La décision des trois juges du tribunal d'application des peines de Marseille ne surprendra personne. Jean-Marc Rouillan reste en prison. Son régime de semi-liberté dont il bénéficiait depuis décembre dernier est révoqué. Il avait été à nouveau incarcéré le 2 octobre dernier en attente de l' audience d'aujourd'hui. Cet après-midi, le délibéré n'aurait duré, selon son avocat, que dix minutes. L'ancien membre d'Action Directe a tenté de plaider lui même sa cause. Sans succès. "C'est aux journalistes qu'il ne fallait pas parler" lui répondent ce soir en substance les magistrats.
En accordant une interview à l'hebdomadaire l'Express, Rouillan s'est mis en danger. Sa semi-liberté lui avait été accordé en échange de quelques obligations. Celle entre autres de ne jamais aborder les faits pour lesquels il a été condamné à la réclusion criminelle à perpétuité. Interrogé sur d'éventuels regrets sur ces actes criminels, il a répondu: "Je n'ai pas le droit de m'exprimer là dessus. Mais le fait que je ne m'exprime pas est une réponse. Car il est évident que si je crachais sur tout ce qu'on avait fait, je pourrais m'exprimer. Mais par cette obligation de silence, on empêche aussi notre expérience de tirer son vrai bilan critique".
Jean Marc Rouillan aurait du s'arrêter à la première phrase. Ce n'est pas dans son tempérament. Il a développé sa pensée. Mais surtout, il n'a pas dit ce que le journaliste et d'autres sans doute attendaient. Aucun remords. Aucun regret. Aucune compassion vis à vis des parties civiles. Rouillan est resté fidèle à lui même. Comme on l'a découvert dans le box des assises de Paris quand il avait à répondre avec Nathalie Ménignon et Joëlle Aubron des assassinats de Georges Besse et du Général Audran. Rouillan est semblable à tous les condamnés qui revendiquent dans leur box la lutte armée. Un point, c'est tout.
Poser une telle question, en connaissance de cause, en sachant les risques que l'interviewer encourait, m'interroge en tant que journaliste.
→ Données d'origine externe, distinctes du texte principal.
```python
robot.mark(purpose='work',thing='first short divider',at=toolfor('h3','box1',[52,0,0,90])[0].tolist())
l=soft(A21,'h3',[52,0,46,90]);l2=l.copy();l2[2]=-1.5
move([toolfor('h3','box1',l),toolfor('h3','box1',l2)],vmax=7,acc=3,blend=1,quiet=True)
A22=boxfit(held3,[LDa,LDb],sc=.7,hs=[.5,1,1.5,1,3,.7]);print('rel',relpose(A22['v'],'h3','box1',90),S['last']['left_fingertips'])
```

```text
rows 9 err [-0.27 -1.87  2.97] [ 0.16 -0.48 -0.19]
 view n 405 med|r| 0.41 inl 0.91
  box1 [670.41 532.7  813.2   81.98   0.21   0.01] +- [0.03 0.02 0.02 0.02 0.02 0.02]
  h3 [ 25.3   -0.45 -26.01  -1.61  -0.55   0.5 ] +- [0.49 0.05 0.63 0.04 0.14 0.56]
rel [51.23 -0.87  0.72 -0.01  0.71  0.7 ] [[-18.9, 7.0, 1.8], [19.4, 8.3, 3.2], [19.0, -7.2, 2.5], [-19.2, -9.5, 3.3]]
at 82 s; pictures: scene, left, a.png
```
C'est une interrogation que nous devons nous poser à chaque fois que nous avons devant nous un condamné en libération conditionnelle, qui n'a pas fini de purger sa peine et qui n'a donc pas une liberté totale de parole. Nathalie Ménignon, autre membre d'AD, est astreinte à la même obligation. C'est le cas par exemple de Jean Marc Deperrois, condamné dans l'affaire de la "Josacine empoisonnée". Ce fut aussi celui de Lucien Léger, le "plus vieux prisonnier" de France, récemment décédé.
C'est la loi. Et aussi une question de morale. Les condamnés sont priés de se faire oublier. D'abord par respect pour les victimes. Dans une interview récente au Figaro, Mme Françoise Besse, veuve du PDG de Renault, déclarait. "Je n'ai aucun débat à mener avec Jean-Marc Rouillan, il n'est pas mon interlocuteur. A tout jamais, il reste l'assassin de mon mari. Je n'ai pas à discuter avec lui."
Jean-Marc Rouillan pouvait espérer une libération conditionnelle en fin d'année. La révocation du régime de semi-liberté anéantit cette échéance.
Joëlle Aubron est décédée en mars 2006. Elle avait bénéficié d'une libération conditionnelle compte tenu de son état de santé. Nathalie Ménignon est en semi-liberté depuis plus d'un an. Georges Cipriani, qui a été interné plusieurs fois, est toujours en détention. Rouillan, lui, était secrétaire de rédaction chez un éditeur marseillais. Il a décidé de faire appel. L'affaire sera examinée à Paris dans le mois et demi qui vient. On voit difficilement les juges parisiens contredire ceux de Marseille.